[clug] Why isn't Java popular on the Linux Desktop?

Sam Couter sam at couter.id.au
Thu Jul 16 03:06:57 MDT 2009


Hugh Fisher <hugh.fisher at anu.edu.au> wrote:
> If I'm writing a program for my own use, or for a small community
> of users, I'll get the blame. Fine with me.

That's true, but if your program goes very far and it's unstable or
insecure it will reflect badly on Java.

I'm not saying that's a good reason, but it seems to be part of Sun's
reasoning.

> Portability is nice at times, but it's not something that should
> be enforced at the programming language level.

It's not enforced, just encouraged. You can even write pure Java
programs that aren't portable if you like.

> Microsoft let you write code in your preferred language on
> top of CLR. (Yes I know you can implement Python and other
> languages on top of JVM with enough effort, but JVM wasn't
> designed to make it easy.)

No, it was designed to support Java.
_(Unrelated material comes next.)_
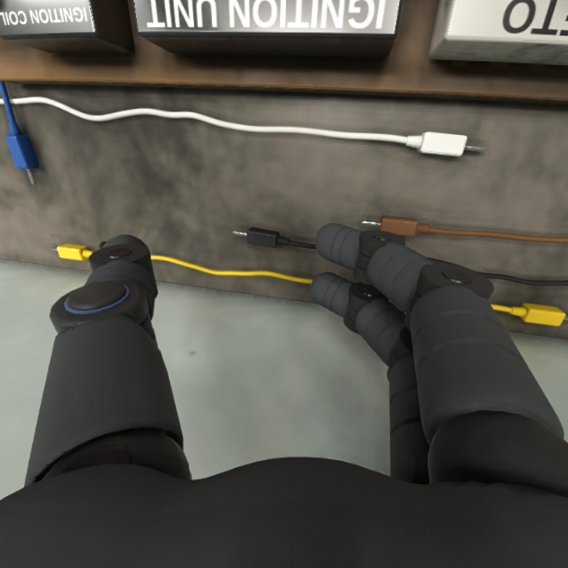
The language and the JVM are pretty
tightly integrated, the JVM isn't a general-purpose VM.

> And while MS would certainly prefer you to be writing for MS
> Windows frameworks, it's just as easy to write native code
> for other platforms - as the increasing number of GNOME apps
> being developed in Mono demonstrates.

Until Microsoft squishes it (I hope that never happens).
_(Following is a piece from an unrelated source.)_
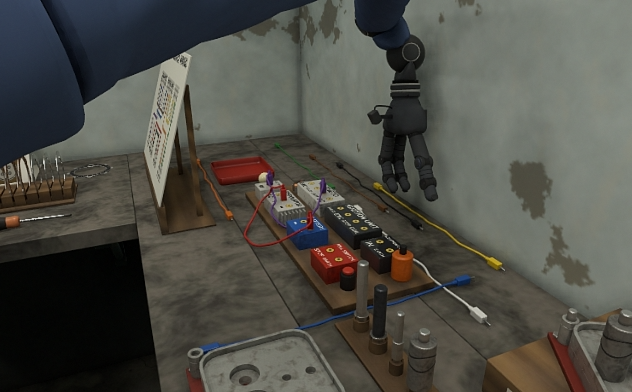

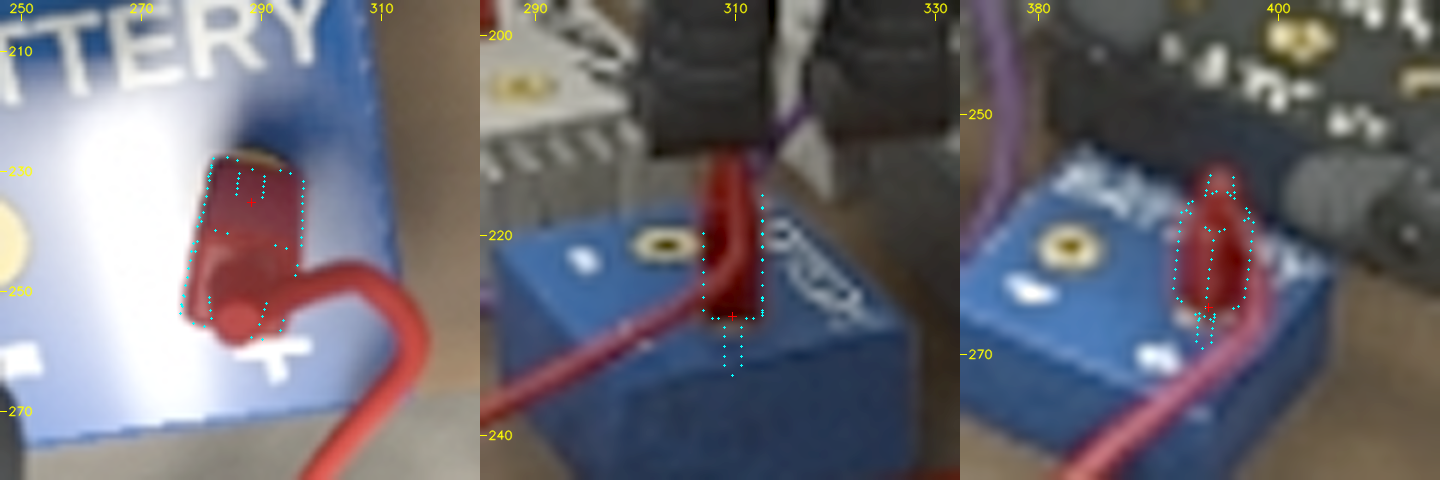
> All in all, I think Microsoft have done a much better job
> of letting programmers choose which combination of language,
> runtime packages, portability, and security they want.

That's true, but I don't think that's necessarily such a good thing.
Microsoft are famous for lowering barriers to entry and along with that
quality plummets. They make the easy things easy and the hard things
impossible.

See PHP for an example of why it's not a good idea for just anybody to
be able to whack a seemingly functional program together.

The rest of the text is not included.